Central Asia has the land, the farms, the watering facilities and a modest wage scale in comparison to America or Europe - all that's missing out on is the foreign investment. U.S. investors have the money and access to the knowledge of America's land grant universities. What is specific is that biofuel's market share will grow with time; less specific is who will profit of establishing it as a viable concern in Central Asia.
If the recent past is anything to pass it is unlikely to be American and European financiers, focused as they are on Caspian oil and gas.
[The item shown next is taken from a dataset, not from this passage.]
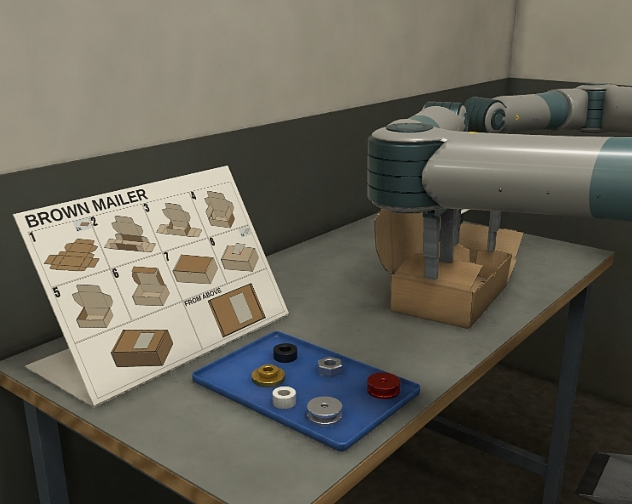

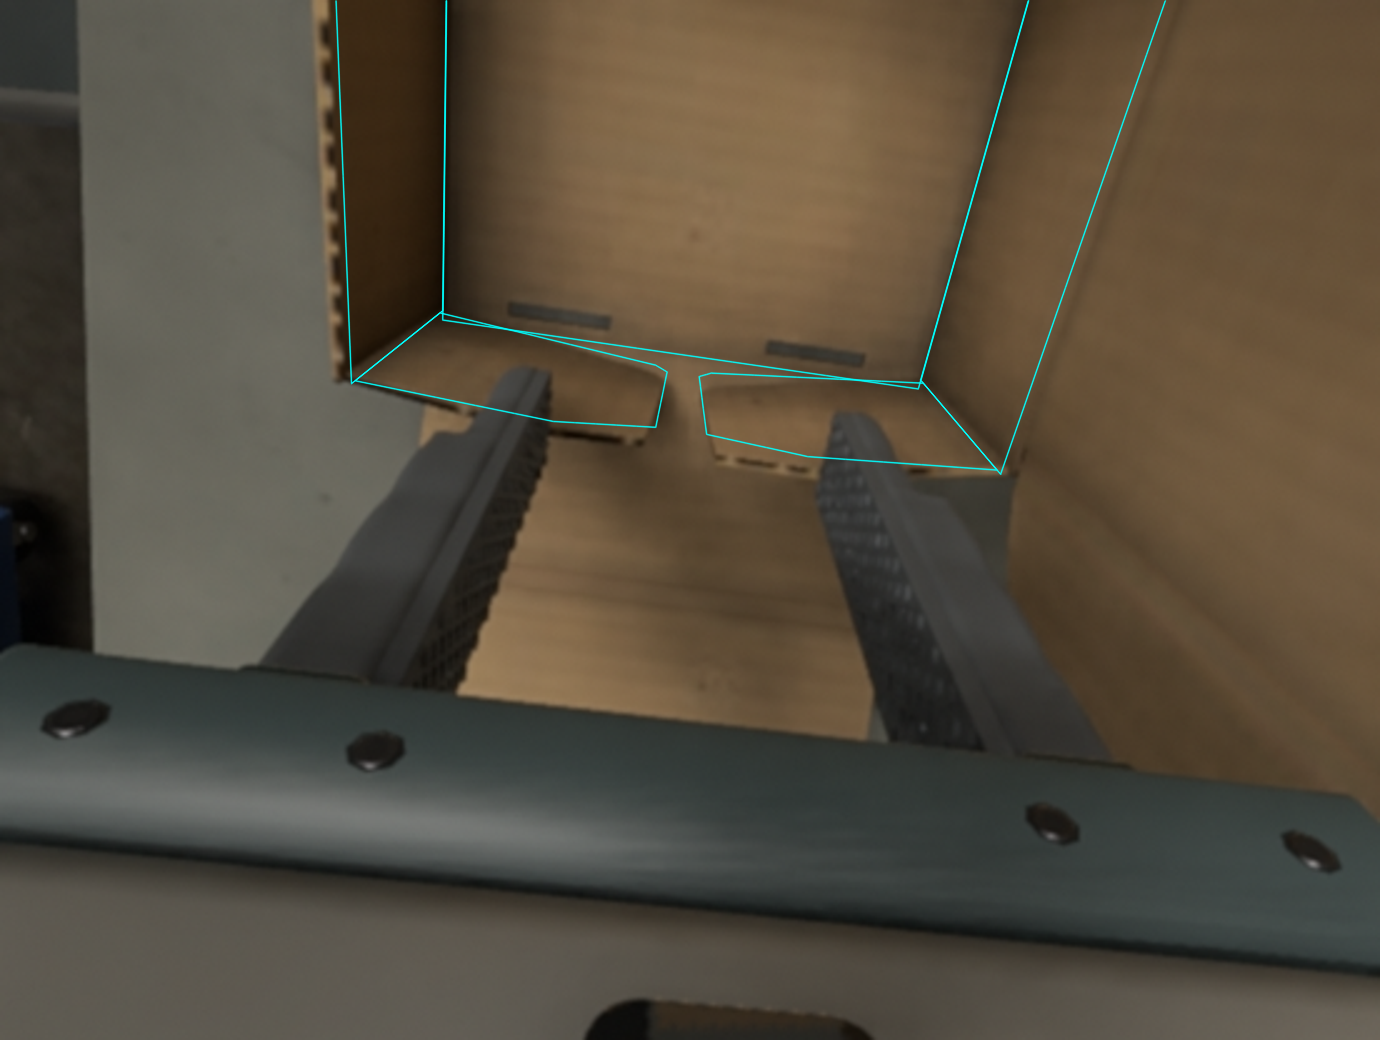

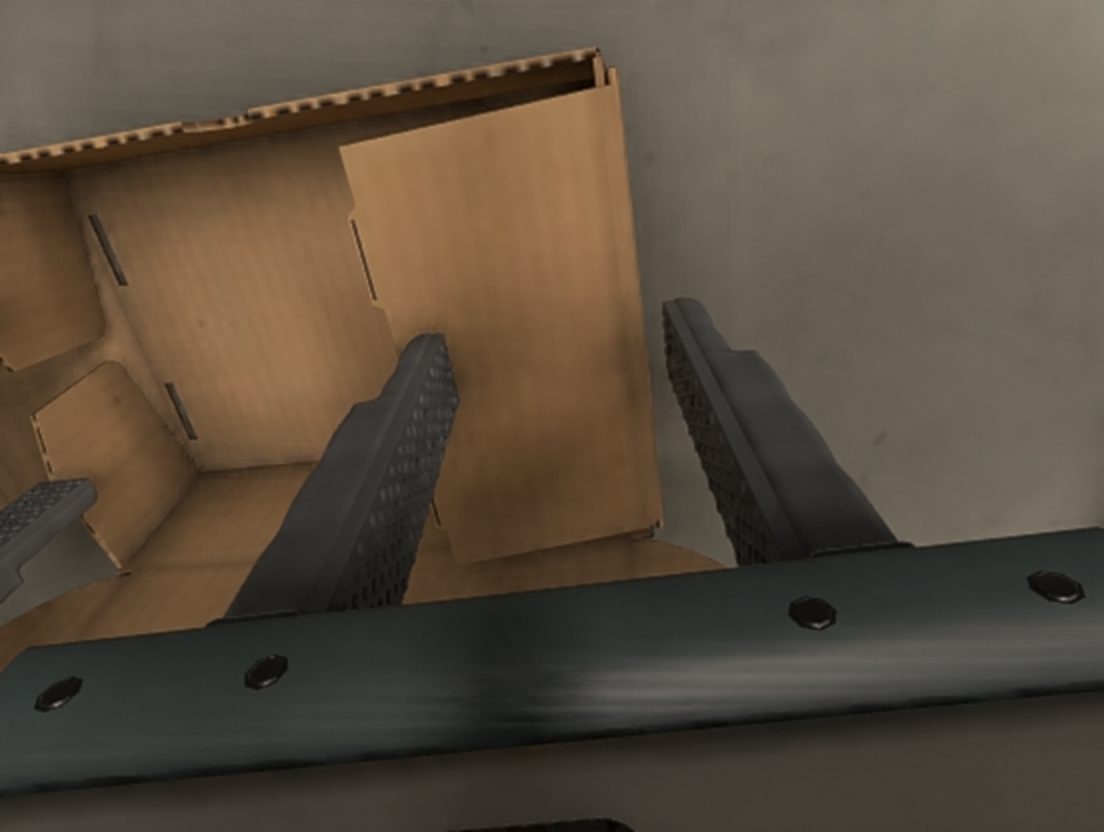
But while the Japanese flight experiments suggest Asian interest, American investors have the academic expertise, if they want to follow the Silk Road into developing a brand-new market. Certainly anything that lessens water use and pesticides, diversifies crop production and enhances the great deal of their agrarian population will receive most mindful factor to consider from Central Asia's federal governments, and farming and grease processing plants are not only much less expensive than pipelines, they can be developed quicker.
And jatropha curcas's biofuel potential? Another story for another time.